If you mean "I calculate my test statistic on a sample drawn from a discrete distribution and then look up the standard tables" then you'll get a true type I error rate lower than the one you chose (possibly a lot lower).
How much depends on "how discrete" the distribution is. If the probability of any one outcome is fairly low (so the proportion of tied-values in the data would be expected to be low) then it won't matter very much -- many people wouldn't have a problem with running a 5% test at 4.5% say. So for example, if you're testing a discrete uniform on [1,1000], you probably needn't worry.
But if there's a high probability of a value being tied, then the effect on the type I error rate can be marked. If you get a significance level of 0.005 when you wanted 0.05, that may be an issue, since it will correspondingly impact the power.

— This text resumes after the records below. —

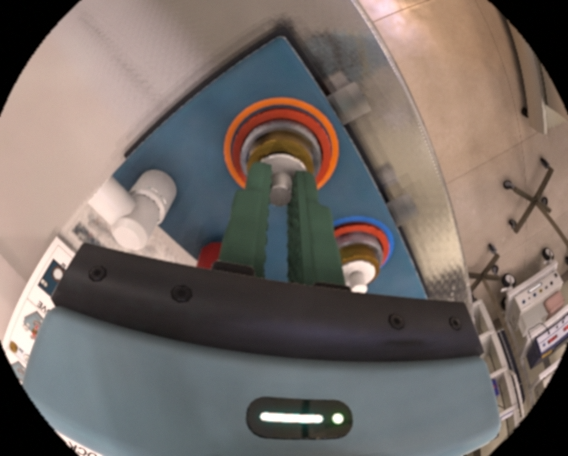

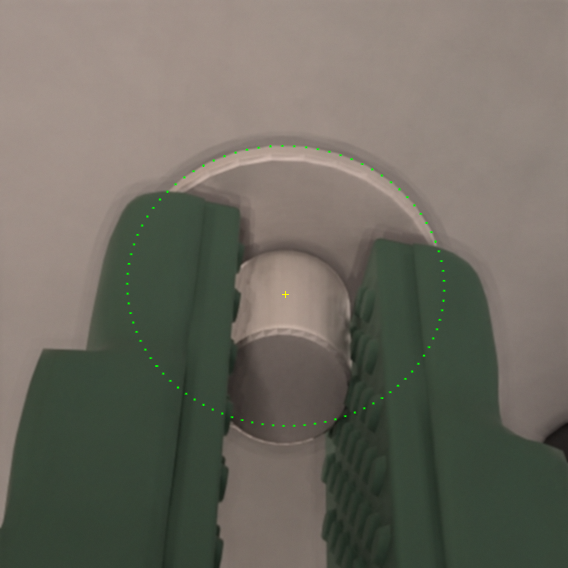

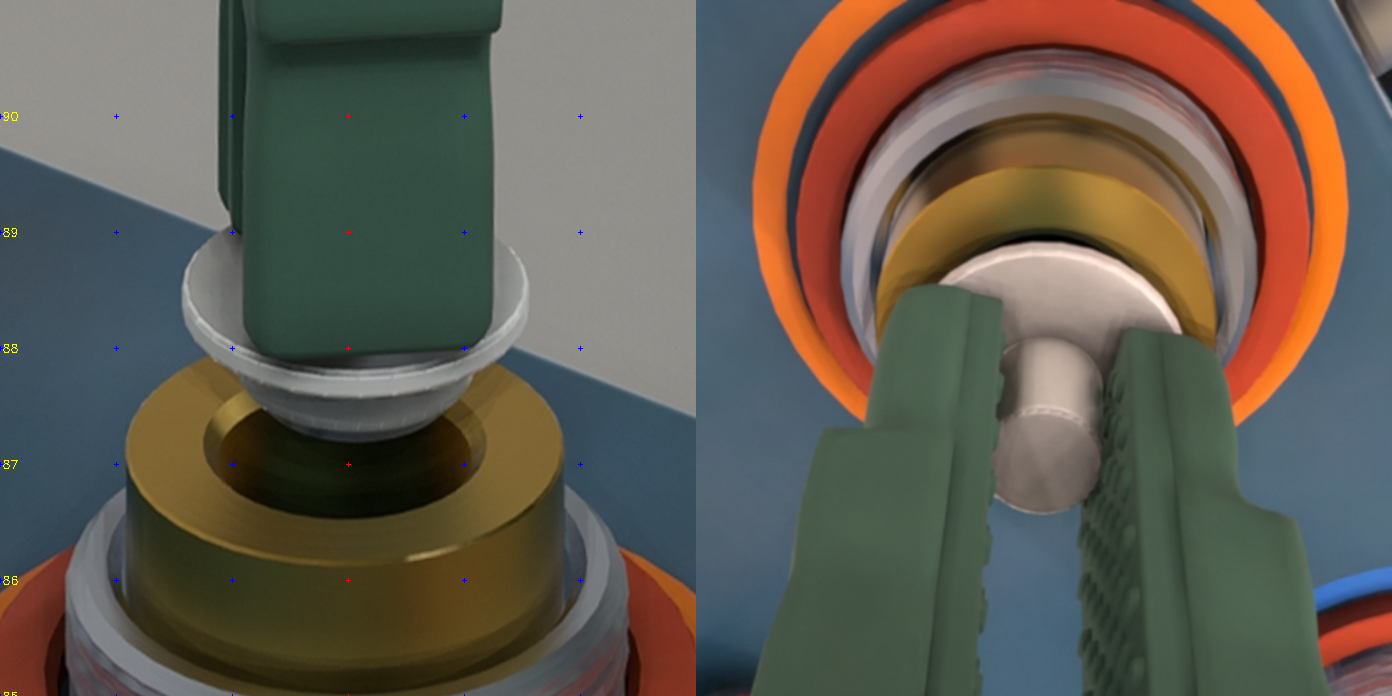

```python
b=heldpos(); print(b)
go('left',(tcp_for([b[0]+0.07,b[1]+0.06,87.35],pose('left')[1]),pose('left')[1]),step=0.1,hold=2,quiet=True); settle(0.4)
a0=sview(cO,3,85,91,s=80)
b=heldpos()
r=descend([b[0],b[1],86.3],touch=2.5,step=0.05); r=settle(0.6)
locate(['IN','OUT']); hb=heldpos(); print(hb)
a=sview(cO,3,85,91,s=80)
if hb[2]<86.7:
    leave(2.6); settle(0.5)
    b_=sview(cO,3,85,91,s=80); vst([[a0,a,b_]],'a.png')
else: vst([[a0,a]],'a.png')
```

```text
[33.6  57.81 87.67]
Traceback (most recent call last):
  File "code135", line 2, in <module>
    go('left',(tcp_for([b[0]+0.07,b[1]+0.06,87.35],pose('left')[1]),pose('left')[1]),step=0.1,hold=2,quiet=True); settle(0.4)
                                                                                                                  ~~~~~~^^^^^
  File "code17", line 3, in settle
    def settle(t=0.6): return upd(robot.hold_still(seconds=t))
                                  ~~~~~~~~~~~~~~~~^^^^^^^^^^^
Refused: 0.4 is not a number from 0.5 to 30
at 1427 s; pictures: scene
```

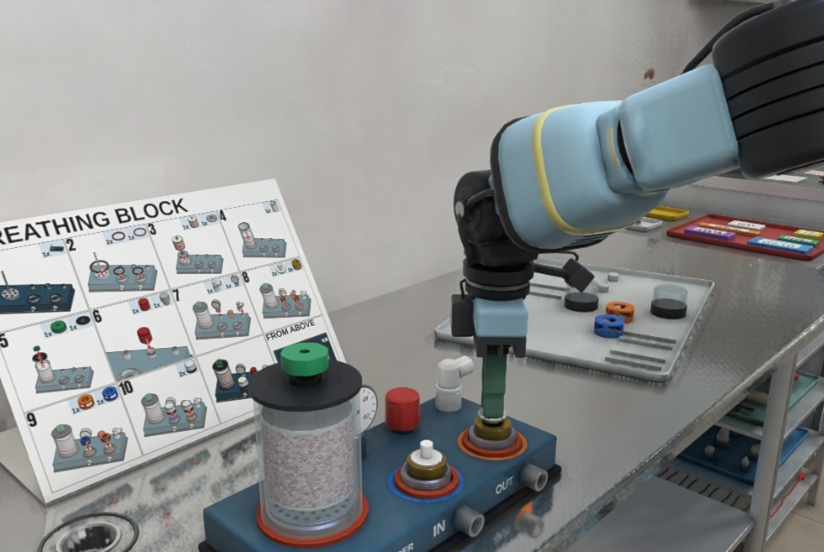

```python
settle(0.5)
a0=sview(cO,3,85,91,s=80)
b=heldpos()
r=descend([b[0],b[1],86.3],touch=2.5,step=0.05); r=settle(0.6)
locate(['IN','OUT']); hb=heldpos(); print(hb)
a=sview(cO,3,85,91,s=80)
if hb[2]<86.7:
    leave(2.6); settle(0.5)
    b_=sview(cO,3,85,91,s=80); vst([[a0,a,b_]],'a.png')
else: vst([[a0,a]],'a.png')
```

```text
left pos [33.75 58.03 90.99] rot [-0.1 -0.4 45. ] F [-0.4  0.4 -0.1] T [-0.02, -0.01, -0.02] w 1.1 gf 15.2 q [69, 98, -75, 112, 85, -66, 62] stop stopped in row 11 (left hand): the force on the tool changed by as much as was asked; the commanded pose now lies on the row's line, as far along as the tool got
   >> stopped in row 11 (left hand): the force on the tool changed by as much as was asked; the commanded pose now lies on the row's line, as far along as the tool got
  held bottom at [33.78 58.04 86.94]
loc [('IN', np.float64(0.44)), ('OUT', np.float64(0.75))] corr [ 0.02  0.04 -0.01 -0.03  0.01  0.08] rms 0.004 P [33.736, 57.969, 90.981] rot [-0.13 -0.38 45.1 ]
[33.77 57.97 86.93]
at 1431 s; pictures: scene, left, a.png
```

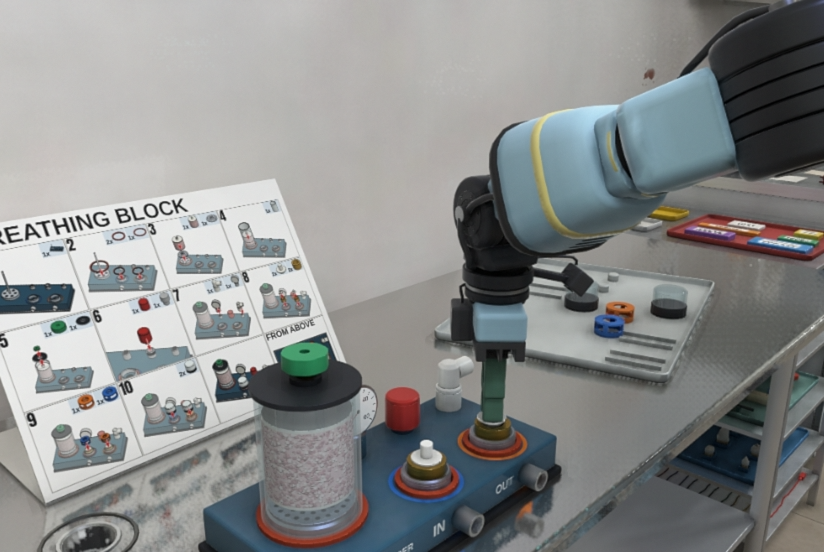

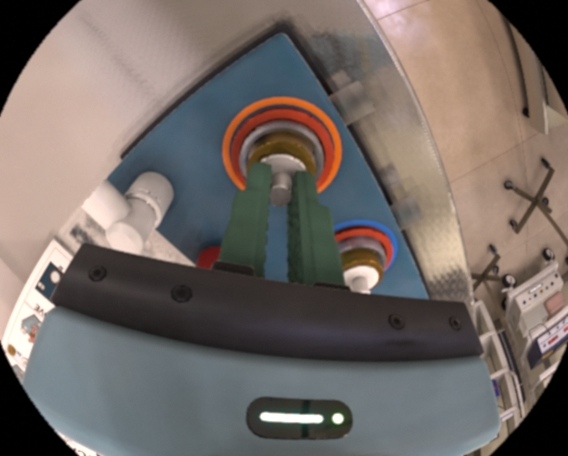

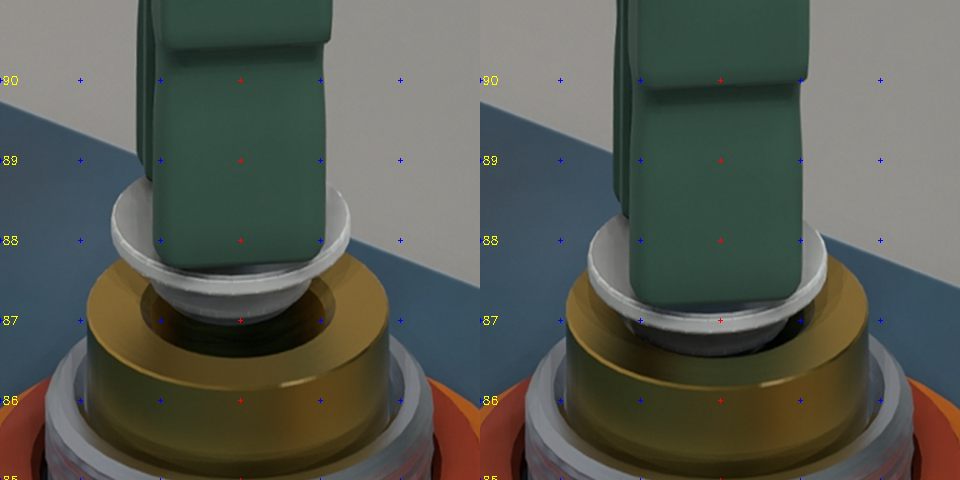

If instead you mean "I calculate my test statistic on a sample drawn from a discrete distribution and then use a suitable critical value/calculate a suitable p-value for my situation" (say via a permutation test, for example), then the test is certainly valid in the sense that you'll get the right type I error rate -- up to the discreteness of the test statistic itself, of course. (Though there may well be better tests for your particular purpose, just as there usually are in the continuous case.)
Note that the distribution of the test-statistic itself is no longer distribution-free but a permutation-test avoids that issue.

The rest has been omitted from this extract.